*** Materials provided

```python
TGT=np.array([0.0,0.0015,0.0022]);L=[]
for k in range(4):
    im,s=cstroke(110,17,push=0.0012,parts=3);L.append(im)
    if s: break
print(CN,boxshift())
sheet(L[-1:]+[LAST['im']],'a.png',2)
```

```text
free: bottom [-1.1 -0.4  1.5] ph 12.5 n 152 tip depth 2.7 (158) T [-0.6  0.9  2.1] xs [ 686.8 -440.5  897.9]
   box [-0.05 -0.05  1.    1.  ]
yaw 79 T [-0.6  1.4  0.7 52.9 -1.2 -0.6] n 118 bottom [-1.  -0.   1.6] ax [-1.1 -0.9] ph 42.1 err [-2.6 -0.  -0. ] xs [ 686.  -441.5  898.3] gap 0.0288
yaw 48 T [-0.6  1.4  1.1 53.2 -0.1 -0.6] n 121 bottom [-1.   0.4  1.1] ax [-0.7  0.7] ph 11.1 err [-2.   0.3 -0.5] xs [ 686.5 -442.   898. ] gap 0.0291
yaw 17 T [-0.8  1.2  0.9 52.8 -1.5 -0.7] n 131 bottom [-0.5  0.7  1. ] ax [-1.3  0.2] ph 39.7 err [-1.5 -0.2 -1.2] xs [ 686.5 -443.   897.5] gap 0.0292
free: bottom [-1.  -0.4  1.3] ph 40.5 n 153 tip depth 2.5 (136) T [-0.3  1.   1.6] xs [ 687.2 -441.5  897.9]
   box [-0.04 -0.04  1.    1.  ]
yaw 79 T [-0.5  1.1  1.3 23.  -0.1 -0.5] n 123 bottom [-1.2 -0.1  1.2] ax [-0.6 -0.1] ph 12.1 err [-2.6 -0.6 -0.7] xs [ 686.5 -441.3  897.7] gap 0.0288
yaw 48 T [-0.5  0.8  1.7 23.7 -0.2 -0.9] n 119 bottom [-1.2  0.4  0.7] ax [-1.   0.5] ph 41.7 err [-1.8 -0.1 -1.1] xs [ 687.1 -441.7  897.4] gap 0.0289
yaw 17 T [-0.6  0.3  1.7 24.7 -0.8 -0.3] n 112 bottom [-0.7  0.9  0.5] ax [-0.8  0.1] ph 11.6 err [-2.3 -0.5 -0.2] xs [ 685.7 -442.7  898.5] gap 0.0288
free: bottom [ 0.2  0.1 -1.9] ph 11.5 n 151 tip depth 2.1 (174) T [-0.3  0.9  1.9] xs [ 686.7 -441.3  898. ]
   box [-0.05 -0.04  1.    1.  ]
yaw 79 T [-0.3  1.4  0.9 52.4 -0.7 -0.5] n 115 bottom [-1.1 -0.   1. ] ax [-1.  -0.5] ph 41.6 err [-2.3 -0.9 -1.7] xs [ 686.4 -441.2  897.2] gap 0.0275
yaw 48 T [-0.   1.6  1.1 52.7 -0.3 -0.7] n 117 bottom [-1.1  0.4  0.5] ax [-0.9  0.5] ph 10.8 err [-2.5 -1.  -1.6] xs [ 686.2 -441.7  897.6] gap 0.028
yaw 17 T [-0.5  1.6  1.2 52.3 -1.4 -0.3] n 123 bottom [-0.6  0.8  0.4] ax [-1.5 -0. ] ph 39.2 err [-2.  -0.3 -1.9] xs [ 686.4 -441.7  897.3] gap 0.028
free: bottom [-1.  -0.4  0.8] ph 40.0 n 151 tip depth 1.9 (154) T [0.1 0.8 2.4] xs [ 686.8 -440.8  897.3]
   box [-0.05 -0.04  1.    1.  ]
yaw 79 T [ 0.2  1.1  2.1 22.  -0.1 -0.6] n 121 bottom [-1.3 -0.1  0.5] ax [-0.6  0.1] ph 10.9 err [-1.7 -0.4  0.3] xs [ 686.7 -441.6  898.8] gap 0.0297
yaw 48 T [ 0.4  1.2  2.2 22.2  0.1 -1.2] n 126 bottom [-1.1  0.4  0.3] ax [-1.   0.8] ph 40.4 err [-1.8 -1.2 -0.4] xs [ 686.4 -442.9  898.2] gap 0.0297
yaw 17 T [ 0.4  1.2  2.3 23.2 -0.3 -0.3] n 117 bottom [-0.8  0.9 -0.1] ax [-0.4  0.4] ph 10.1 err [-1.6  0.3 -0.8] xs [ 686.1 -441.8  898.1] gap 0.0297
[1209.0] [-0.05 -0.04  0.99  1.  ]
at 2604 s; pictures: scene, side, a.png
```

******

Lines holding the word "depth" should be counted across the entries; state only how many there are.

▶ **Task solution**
4